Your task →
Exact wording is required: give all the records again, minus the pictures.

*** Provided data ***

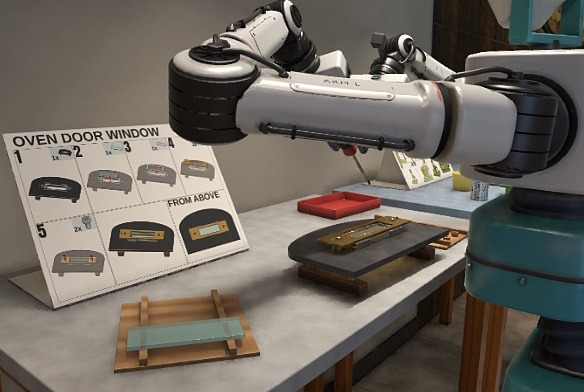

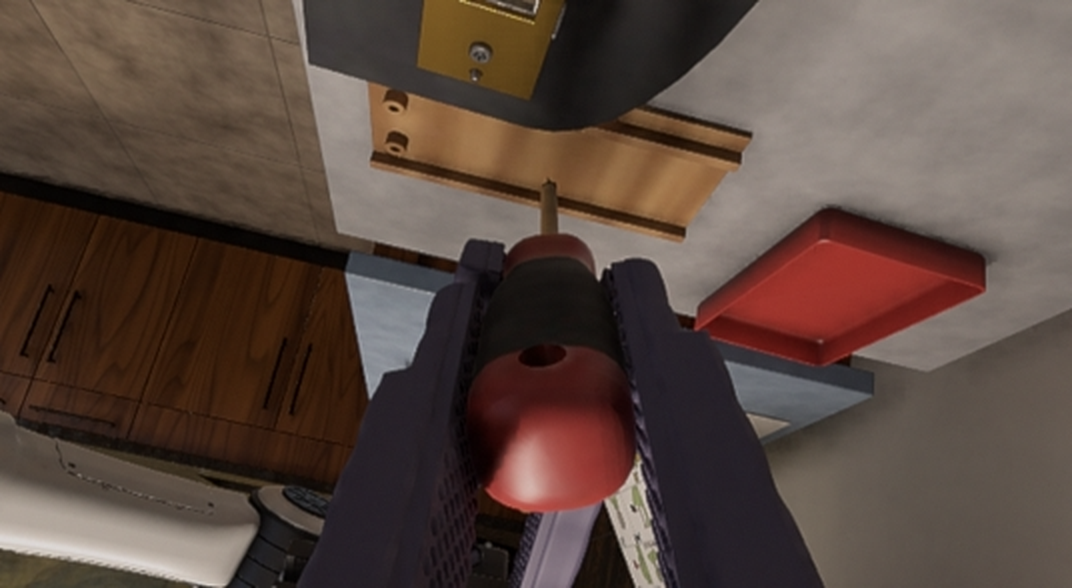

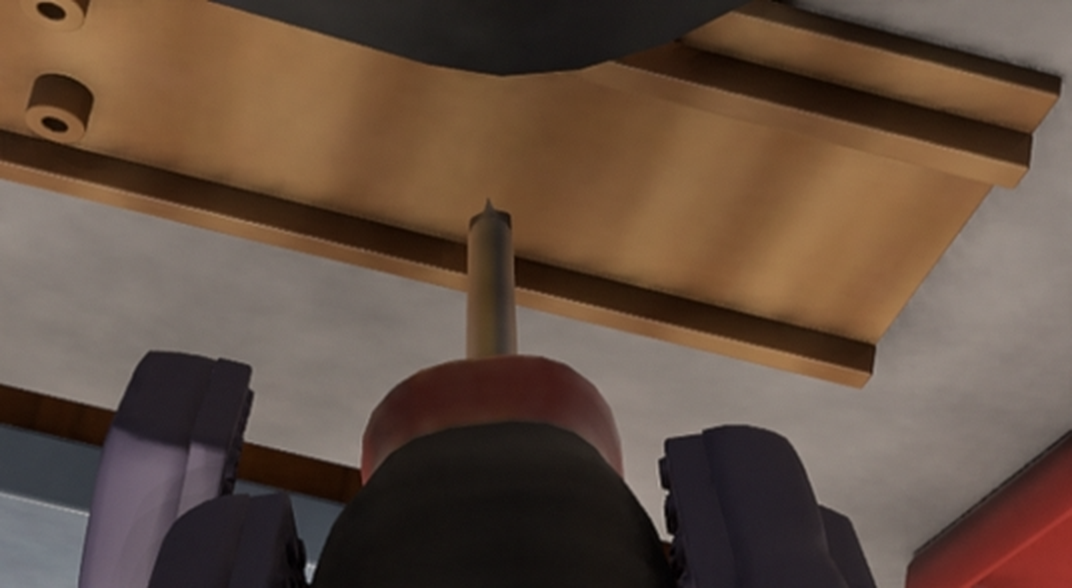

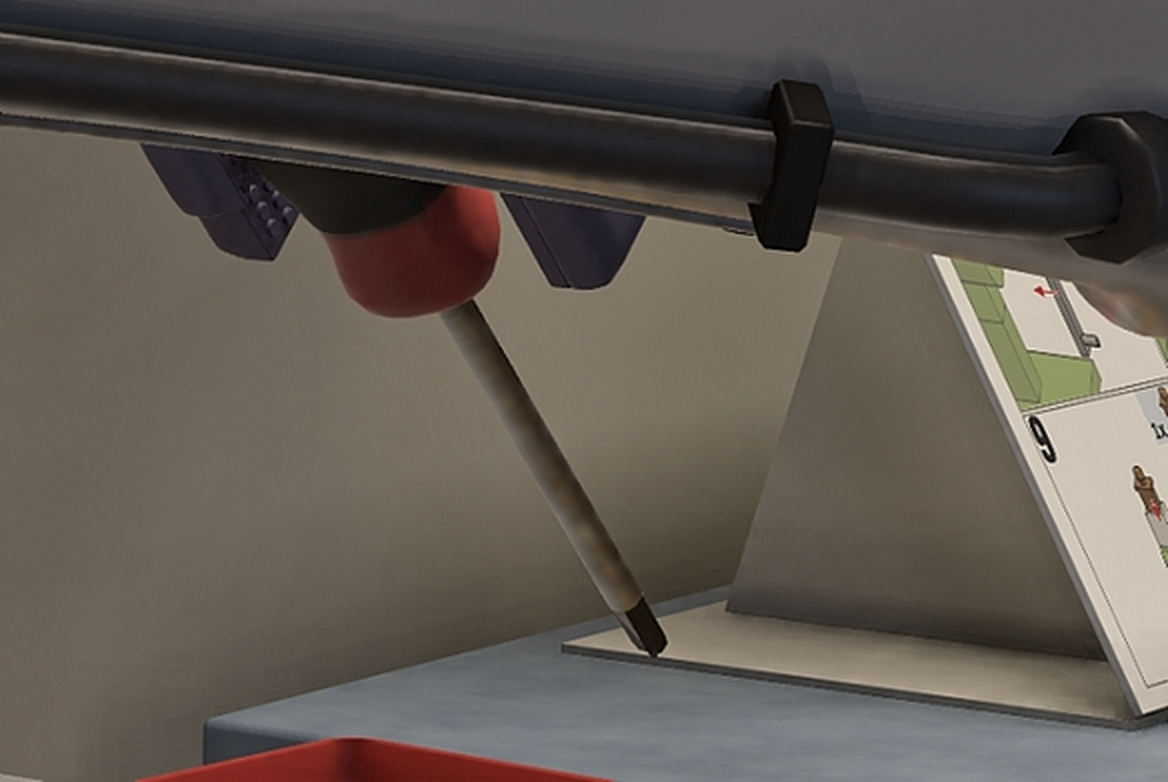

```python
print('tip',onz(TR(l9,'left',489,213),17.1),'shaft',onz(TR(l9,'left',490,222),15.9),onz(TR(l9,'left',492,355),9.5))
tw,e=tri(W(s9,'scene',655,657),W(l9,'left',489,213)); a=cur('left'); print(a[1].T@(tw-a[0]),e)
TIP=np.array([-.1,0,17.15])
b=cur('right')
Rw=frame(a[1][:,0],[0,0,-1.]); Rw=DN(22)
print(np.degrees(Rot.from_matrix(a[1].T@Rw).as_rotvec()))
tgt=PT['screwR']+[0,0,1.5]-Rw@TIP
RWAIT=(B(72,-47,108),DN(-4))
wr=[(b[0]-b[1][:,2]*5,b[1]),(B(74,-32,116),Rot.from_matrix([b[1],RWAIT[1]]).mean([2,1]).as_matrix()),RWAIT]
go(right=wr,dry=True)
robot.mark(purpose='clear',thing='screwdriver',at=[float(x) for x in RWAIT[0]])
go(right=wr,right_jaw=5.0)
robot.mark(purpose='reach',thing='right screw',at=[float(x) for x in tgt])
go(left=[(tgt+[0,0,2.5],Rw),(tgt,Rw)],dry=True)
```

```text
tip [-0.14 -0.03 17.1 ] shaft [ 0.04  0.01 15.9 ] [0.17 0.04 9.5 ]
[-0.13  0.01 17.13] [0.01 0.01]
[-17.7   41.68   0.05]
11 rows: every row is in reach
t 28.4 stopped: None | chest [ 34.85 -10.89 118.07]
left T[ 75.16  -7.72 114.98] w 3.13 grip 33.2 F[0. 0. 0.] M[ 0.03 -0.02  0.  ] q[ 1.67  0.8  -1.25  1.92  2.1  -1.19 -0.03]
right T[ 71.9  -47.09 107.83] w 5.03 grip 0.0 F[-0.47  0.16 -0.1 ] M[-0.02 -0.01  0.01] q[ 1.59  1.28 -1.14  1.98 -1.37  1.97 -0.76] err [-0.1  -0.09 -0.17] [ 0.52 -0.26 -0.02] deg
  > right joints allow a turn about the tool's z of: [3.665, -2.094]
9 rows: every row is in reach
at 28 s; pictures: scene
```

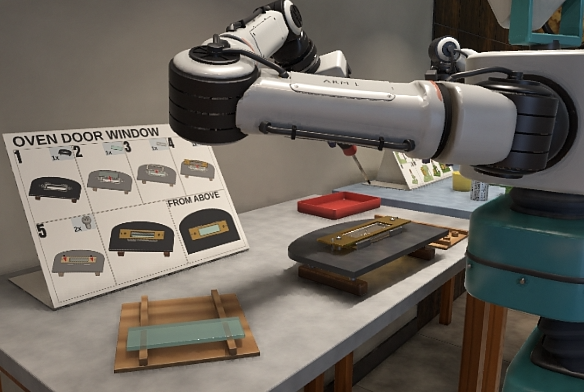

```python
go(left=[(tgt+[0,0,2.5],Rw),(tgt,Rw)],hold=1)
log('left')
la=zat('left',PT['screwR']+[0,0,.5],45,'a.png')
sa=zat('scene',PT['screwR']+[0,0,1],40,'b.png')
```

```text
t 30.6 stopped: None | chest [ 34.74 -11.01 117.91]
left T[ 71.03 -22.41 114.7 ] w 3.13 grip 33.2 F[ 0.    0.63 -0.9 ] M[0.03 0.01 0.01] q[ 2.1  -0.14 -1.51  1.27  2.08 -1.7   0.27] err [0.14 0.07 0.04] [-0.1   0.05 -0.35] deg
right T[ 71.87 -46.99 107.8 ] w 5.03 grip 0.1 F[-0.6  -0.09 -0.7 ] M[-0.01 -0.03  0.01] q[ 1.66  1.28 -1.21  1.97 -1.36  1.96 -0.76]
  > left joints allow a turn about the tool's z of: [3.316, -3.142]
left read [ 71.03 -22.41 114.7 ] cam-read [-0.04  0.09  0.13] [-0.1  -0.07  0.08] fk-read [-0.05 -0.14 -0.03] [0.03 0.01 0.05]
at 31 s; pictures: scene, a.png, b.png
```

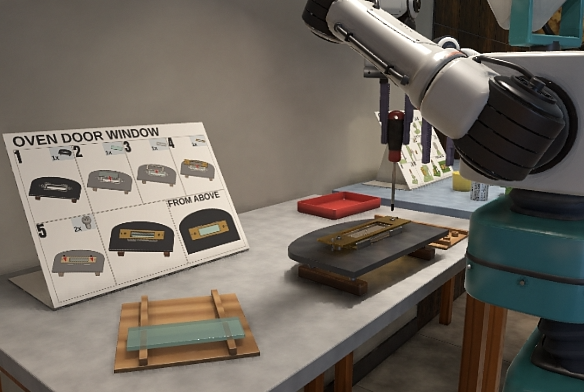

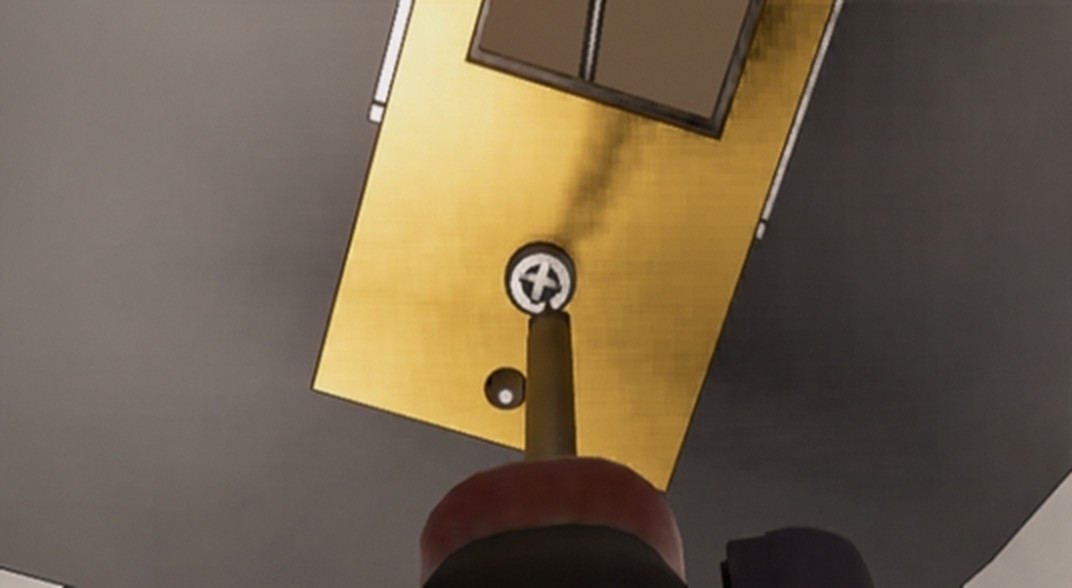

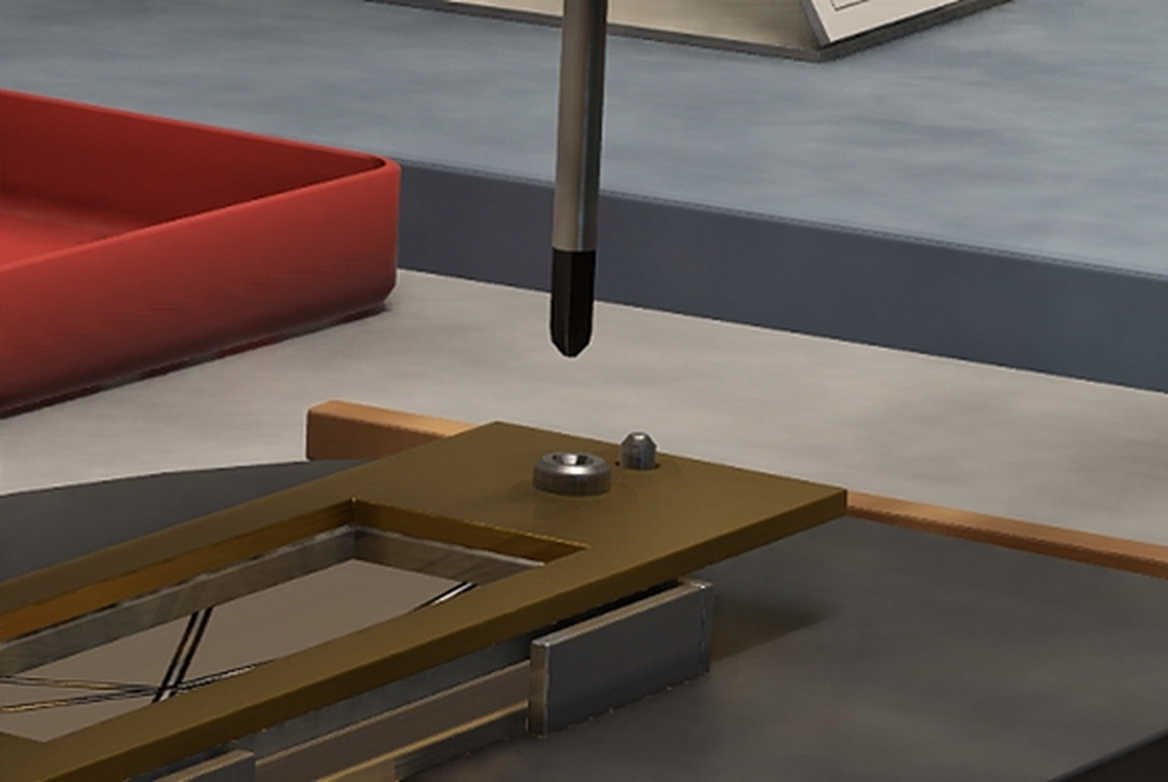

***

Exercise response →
```python
print('tip',onz(TR(l9,'left',489,213),17.1),'shaft',onz(TR(l9,'left',490,222),15.9),onz(TR(l9,'left',492,355),9.5))
tw,e=tri(W(s9,'scene',655,657),W(l9,'left',489,213)); a=cur('left'); print(a[1].T@(tw-a[0]),e)
TIP=np.array([-.1,0,17.15])
b=cur('right')
Rw=frame(a[1][:,0],[0,0,-1.]); Rw=DN(22)
print(np.degrees(Rot.from_matrix(a[1].T@Rw).as_rotvec()))
tgt=PT['screwR']+[0,0,1.5]-Rw@TIP
RWAIT=(B(72,-47,108),DN(-4))
wr=[(b[0]-b[1][:,2]*5,b[1]),(B(74,-32,116),Rot.from_matrix([b[1],RWAIT[1]]).mean([2,1]).as_matrix()),RWAIT]
go(right=wr,dry=True)
robot.mark(purpose='clear',thing='screwdriver',at=[float(x) for x in RWAIT[0]])
go(right=wr,right_jaw=5.0)
robot.mark(purpose='reach',thing='right screw',at=[float(x) for x in tgt])
go(left=[(tgt+[0,0,2.5],Rw),(tgt,Rw)],dry=True)
```

```text
tip [-0.14 -0.03 17.1 ] shaft [ 0.04  0.01 15.9 ] [0.17 0.04 9.5 ]
[-0.13  0.01 17.13] [0.01 0.01]
[-17.7   41.68   0.05]
11 rows: every row is in reach
t 28.4 stopped: None | chest [ 34.85 -10.89 118.07]
left T[ 75.16  -7.72 114.98] w 3.13 grip 33.2 F[0. 0. 0.] M[ 0.03 -0.02  0.  ] q[ 1.67  0.8  -1.25  1.92  2.1  -1.19 -0.03]
right T[ 71.9  -47.09 107.83] w 5.03 grip 0.0 F[-0.47  0.16 -0.1 ] M[-0.02 -0.01  0.01] q[ 1.59  1.28 -1.14  1.98 -1.37  1.97 -0.76] err [-0.1  -0.09 -0.17] [ 0.52 -0.26 -0.02] deg
  > right joints allow a turn about the tool's z of: [3.665, -2.094]
9 rows: every row is in reach
at 28 s; pictures: scene
```


```python
go(left=[(tgt+[0,0,2.5],Rw),(tgt,Rw)],hold=1)
log('left')
la=zat('left',PT['screwR']+[0,0,.5],45,'a.png')
sa=zat('scene',PT['screwR']+[0,0,1],40,'b.png')
```

```text
t 30.6 stopped: None | chest [ 34.74 -11.01 117.91]
left T[ 71.03 -22.41 114.7 ] w 3.13 grip 33.2 F[ 0.    0.63 -0.9 ] M[0.03 0.01 0.01] q[ 2.1  -0.14 -1.51  1.27  2.08 -1.7   0.27] err [0.14 0.07 0.04] [-0.1   0.05 -0.35] deg
right T[ 71.87 -46.99 107.8 ] w 5.03 grip 0.1 F[-0.6  -0.09 -0.7 ] M[-0.01 -0.03  0.01] q[ 1.66  1.28 -1.21  1.97 -1.36  1.96 -0.76]
  > left joints allow a turn about the tool's z of: [3.316, -3.142]
left read [ 71.03 -22.41 114.7 ] cam-read [-0.04  0.09  0.13] [-0.1  -0.07  0.08] fk-read [-0.05 -0.14 -0.03] [0.03 0.01 0.05]
at 31 s; pictures: scene, a.png, b.png
```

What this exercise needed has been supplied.